In the case of a distribution from a qualified retirement plan, a §403(b) plan, or an IRA, the repayments “are treated as a trustee-to-trustee rollover (as if they were made directly from one financial institution to another, otherwise individuals might violate rules on rollovers or contribution limits)” according to the Congressional Research Service (CRS) report on the Retirement and Pension Provisions in the CARES Act, In Focus (IF11482, version 2, April 1, 2020).

In general, without the CARES Act, a distribution from a qualified plan for a special situation (e.g., education needs, hardship, or first-time home purchase) can’t be returned to the qualified plan. This ability to repay the distribution back to the qualified retirement plan with the CARES Act is unique and beneficial for a taxpayer’s incentive to save for retirement.

Act §2202(a)(5)(A), however, provides a twist to the repayment provision because the taxpayer can report the qualified distributions as income in the year received or equally over the three-year period beginning in the year received. In other words, if the taxpayer doesn’t elect to report all of the distribution in the year of receipt, the coronavirus-related distribution amount will be included equally in gross income over the three-year period starting in 2020 (since the distribution or distributions must be made before December 31, 2020).

Although Act §2202(a)(3) allows individuals to withdraw and then return up to $100,000 from their qualified plans, the law doesn’t specifically spell out how the repayment or repayments would be handled if an individual included the whole coronavirus-related distribution as income in either the first year it was received or if the taxpayer instead reported the income equally over the three-year period.
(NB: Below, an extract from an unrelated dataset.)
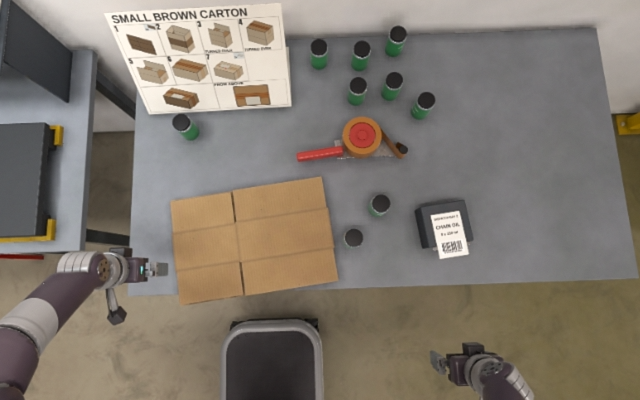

The Staff of the Joint Committee on Taxation (JCX-12-20, April 22, 2020) does provide its interpretation of these two tax provisions: If an individual receives a coronavirus-related distribution in 2020, that amount is included in income, generally ratably over the year of the distribution and the following two years and isn’t subject to the 10% early withdrawal tax.

If, in 2022, the amount of the coronavirus-related distribution is recontributed to an eligible retirement plan, the individual may file amended returns to claim a refund of the tax attributable to the amounts previously included in income. In addition, if a portion of the distribution hasn’t yet been included in income at the time of the contribution, the remaining amount isn’t includable in income.
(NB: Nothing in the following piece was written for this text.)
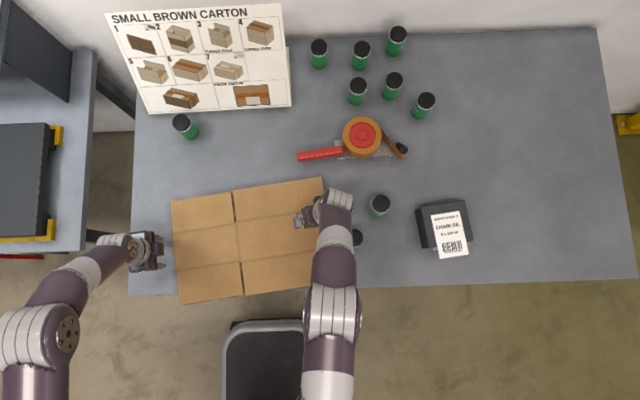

The fourth issue is that a loan can be taken from defined contribution retirement accounts and not treated as a distribution, meaning it won’t be taxed as ordinary income and probably requires less paperwork. A qualified participant may take a loan during the 180-day period beginning on the enactment of the CARES Act (March 27, 2020), with an increased maximum loan limit from $50,000 to $100,000 and not to exceed 100% of the participant’s vested account balance. Also, the repayment due date of currently unpaid loans is delayed one year if the original due date is between March 27, 2020, and December 31, 2020. That is, the normal repayment period extends from five years to six years for a qualified participant, but interest will continue to accrue.

Overall, this provides a welcome source of income for individuals who are in need during this crisis. Of course, it does require that individuals have qualified retirement plans from which to draw such funds. Although the tax treatment of the distribution and its repayment may not be well-defined by Congress at the moment, there’s adequate time for the Treasury Department to provide guidance.